Он знает, – пронеслось в голове Элиаса, холодной, отточенной иглой. Рейд не знает. Но Вейсс… Вейсс знает. Знает, что я подменил стабилизированные кристаллы в реакторе «Громовержца» на те самые, нестабильные армейские кварцы, которые лежали в лаборатории «на всякий случай». Знает, что «Ключ» Вейна активировал портал не потому, что я хотел его зарядить и открыть врата… а потому что я хотел его уничтожить. Стоп. Сжечь. Стереть в пыль вместе с их безумными планами. И Брик… Брик просто оказался слишком близко к эпицентру моей личной войны.

– Расстрел был бы милостью, – прошипел Вейсс, не меняя позы. Его голос был тихим, но каждое слово падало, как капля расплавленного свинца, прожигая тишину. – Быстрой, чистой казнью. Но Орден… – он сделал едва заметную паузу, и в его глазах мелькнуло нечто, похожее на холодное любопытство ученого, рассматривающего редкий, опасный экземпляр, – …Орден ценит ваш ум, Верн. Ваш дар. Как бы извращенно вы его ни применяли. Поэтому вы получите «Почетную отставку».

Он плавным, почти небрежным движением бросил на стол перед Рейдом небольшой предмет. Железная шестерня, чуть больше монеты, тускло блеснула при свете лампы. На ее отполированной поверхности была выгравирована одна-единственная буква: «И». Изгой.

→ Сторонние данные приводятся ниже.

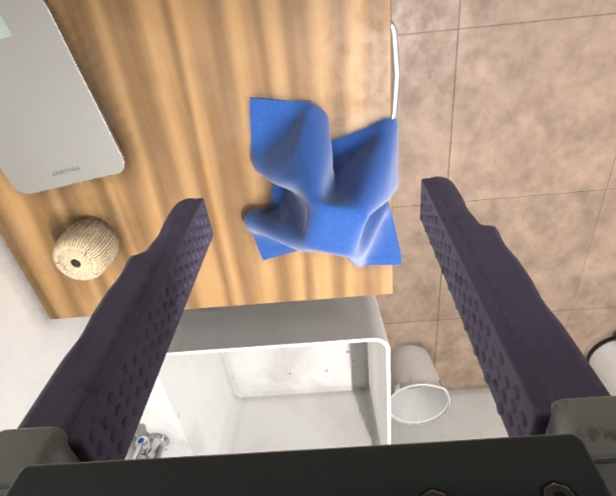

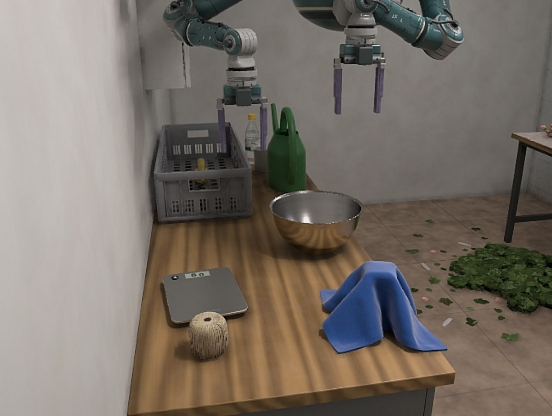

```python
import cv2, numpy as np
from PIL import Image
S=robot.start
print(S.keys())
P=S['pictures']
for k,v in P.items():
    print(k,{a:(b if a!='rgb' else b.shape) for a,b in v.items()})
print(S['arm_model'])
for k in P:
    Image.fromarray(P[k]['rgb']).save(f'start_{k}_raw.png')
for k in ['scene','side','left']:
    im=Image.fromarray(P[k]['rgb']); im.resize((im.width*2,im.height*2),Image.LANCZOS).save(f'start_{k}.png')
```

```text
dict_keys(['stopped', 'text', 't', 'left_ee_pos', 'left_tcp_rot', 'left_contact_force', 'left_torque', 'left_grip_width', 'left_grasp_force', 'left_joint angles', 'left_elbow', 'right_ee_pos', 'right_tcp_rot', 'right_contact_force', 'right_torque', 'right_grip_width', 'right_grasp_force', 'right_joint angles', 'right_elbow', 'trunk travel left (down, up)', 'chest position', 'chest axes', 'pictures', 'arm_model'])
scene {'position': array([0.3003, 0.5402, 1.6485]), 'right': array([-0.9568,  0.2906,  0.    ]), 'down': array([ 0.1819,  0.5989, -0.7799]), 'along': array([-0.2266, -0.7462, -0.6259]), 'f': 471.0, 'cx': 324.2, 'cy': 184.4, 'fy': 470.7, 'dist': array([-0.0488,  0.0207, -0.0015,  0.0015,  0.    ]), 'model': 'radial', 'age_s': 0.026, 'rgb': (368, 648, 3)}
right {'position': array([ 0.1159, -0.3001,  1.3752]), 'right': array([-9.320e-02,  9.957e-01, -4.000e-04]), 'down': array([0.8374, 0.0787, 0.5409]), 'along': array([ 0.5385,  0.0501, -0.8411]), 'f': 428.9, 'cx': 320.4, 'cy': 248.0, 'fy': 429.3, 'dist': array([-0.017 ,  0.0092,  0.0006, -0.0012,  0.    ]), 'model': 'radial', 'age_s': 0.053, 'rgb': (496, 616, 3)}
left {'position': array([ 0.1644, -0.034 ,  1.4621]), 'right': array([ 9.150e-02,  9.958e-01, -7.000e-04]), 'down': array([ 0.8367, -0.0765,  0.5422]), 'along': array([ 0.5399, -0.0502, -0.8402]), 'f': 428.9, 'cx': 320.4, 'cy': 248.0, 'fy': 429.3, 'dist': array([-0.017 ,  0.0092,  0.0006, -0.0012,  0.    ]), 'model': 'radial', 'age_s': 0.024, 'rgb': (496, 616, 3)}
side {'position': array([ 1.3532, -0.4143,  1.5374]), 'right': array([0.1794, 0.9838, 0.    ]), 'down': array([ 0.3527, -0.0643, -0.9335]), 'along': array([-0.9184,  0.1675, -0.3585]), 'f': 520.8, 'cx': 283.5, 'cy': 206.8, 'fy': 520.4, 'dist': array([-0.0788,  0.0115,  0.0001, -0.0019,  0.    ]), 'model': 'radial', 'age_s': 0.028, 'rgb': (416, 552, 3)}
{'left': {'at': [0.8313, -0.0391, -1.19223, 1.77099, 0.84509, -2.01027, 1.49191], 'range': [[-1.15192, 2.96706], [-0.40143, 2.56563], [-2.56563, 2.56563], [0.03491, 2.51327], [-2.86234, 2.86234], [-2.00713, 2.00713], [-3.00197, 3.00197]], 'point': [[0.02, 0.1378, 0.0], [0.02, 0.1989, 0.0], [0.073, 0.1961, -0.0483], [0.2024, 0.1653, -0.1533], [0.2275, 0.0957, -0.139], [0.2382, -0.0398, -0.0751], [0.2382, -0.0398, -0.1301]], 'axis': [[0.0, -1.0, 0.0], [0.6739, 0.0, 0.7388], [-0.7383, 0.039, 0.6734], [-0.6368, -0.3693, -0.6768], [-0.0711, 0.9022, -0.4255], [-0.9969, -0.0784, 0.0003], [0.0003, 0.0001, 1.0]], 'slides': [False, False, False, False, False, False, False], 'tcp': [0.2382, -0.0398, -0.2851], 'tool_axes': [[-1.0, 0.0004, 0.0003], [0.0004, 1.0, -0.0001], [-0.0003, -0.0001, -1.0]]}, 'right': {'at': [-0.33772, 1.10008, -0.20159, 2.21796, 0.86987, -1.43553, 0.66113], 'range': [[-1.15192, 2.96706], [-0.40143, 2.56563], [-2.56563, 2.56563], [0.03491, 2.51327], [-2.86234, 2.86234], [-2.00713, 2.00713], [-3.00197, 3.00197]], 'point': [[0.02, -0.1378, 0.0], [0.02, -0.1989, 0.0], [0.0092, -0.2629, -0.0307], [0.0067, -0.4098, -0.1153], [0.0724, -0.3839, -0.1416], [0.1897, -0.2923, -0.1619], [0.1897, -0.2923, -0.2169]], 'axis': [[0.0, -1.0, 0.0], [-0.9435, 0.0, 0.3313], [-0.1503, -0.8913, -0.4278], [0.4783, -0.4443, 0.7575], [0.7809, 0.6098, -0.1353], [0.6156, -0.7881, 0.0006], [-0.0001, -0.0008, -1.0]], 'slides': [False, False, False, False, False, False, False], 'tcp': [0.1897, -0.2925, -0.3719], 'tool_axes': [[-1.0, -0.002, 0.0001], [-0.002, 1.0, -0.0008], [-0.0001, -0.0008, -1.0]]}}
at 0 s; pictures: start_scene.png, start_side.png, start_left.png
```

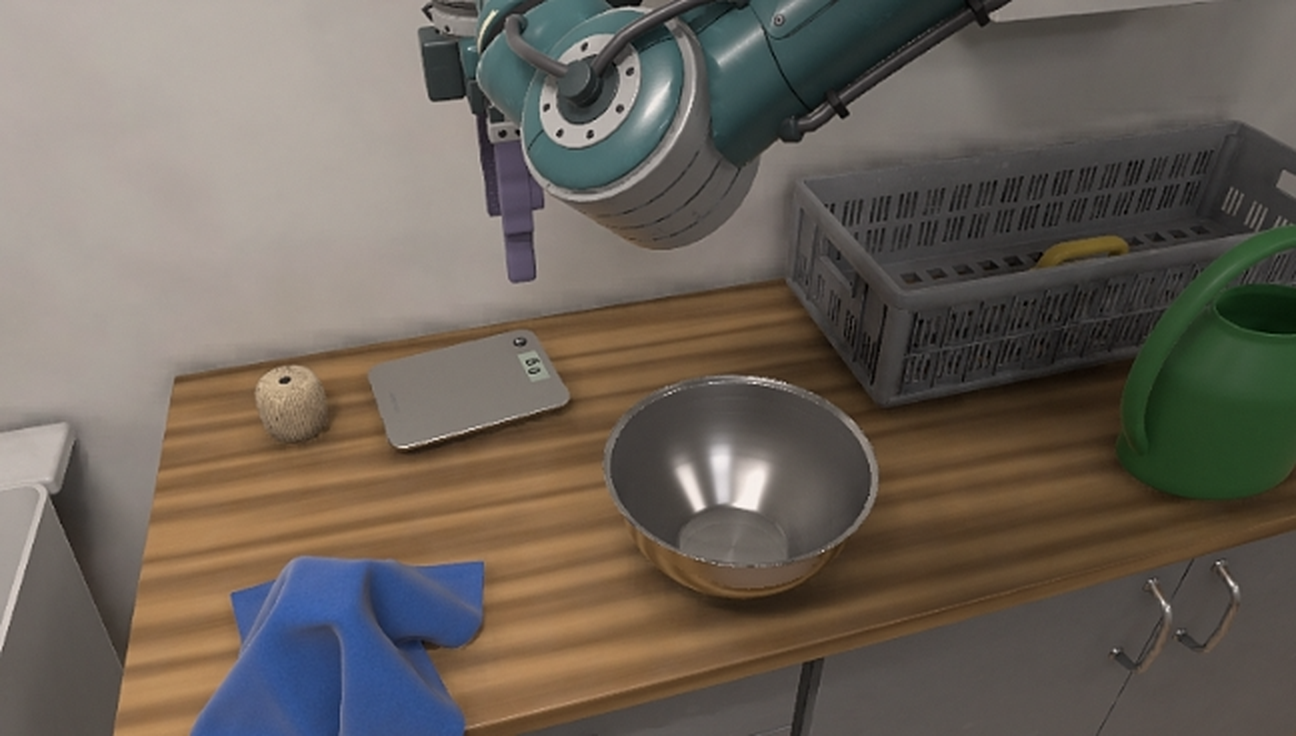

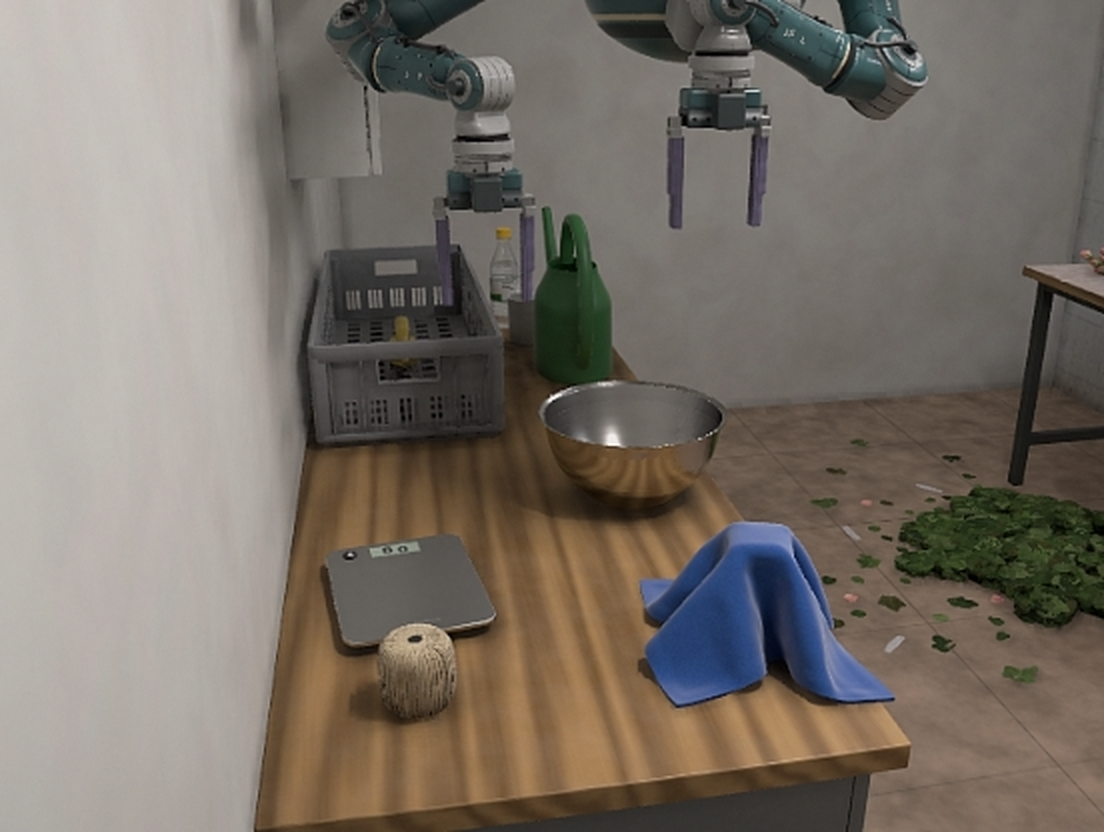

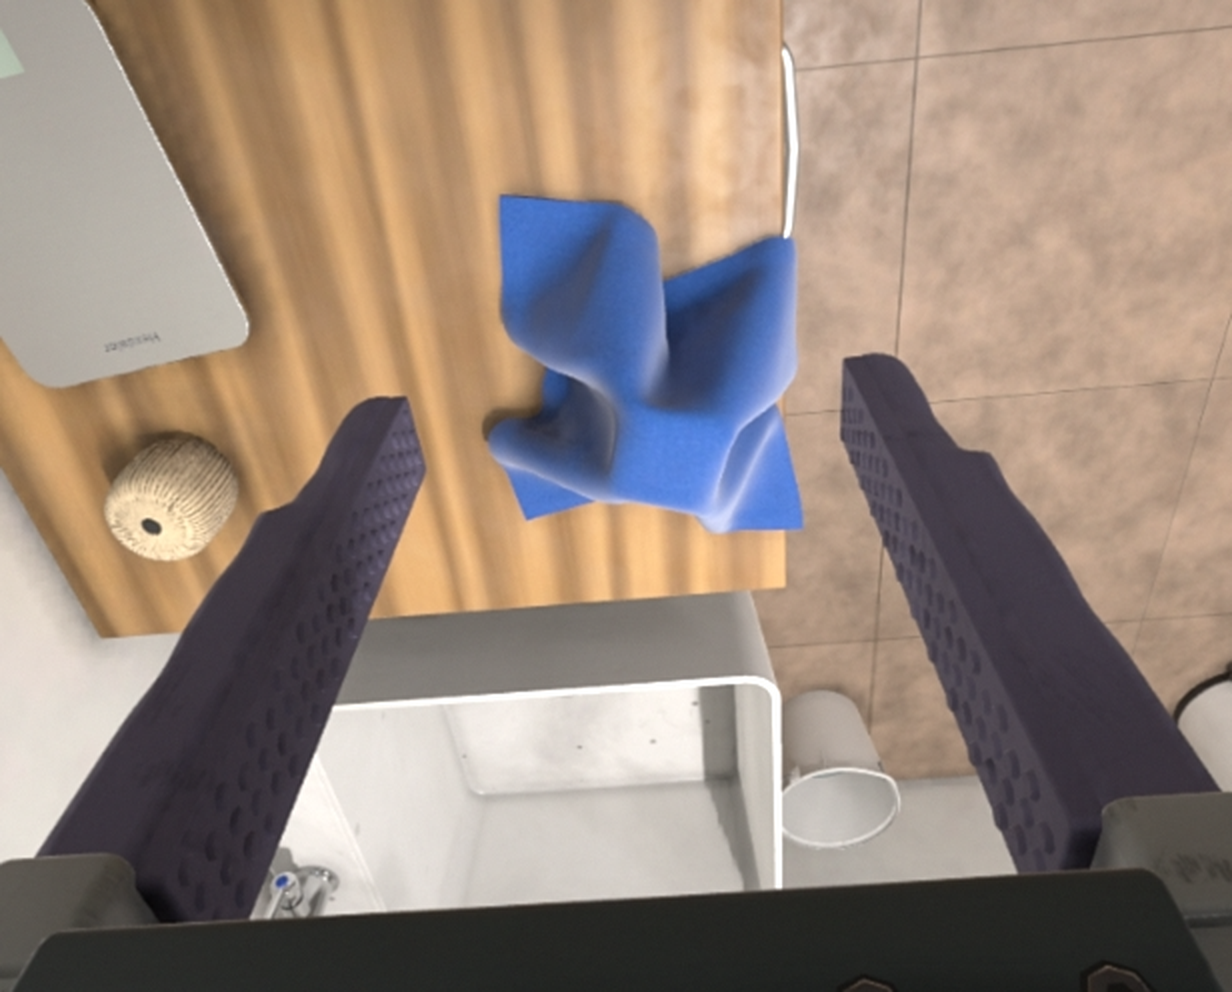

– Пришейте к мундиру, – сказал Вейсс, наконец поворачивая голову и впиваясь взглядом в Элиаса. – К каждому. Каждый, кто увидит этот знак, будет знать: вы – предатель. Отщепенец. Человек, чьи руки запятнаны кровью товарищей и изменой долгу. Вас не возьмут ни в одну респектабельную мастерскую, ни в одну гильдию инженеров. Никто не даст вам кредита, не продаст качественных деталей, не пустит на порог приличного дома. Ваша жизнь, Верн, отныне – жизнь парии. – Он снова сделал паузу, более длинную, на этот раз наполненную ледяным удовлетворением. – Ваш отец… – голос Вейсса смягчился, став почти ласковым, отчего стало только страшнее, – …уже уведомлен о ваших подвигах и почестях, которые вы стяжали.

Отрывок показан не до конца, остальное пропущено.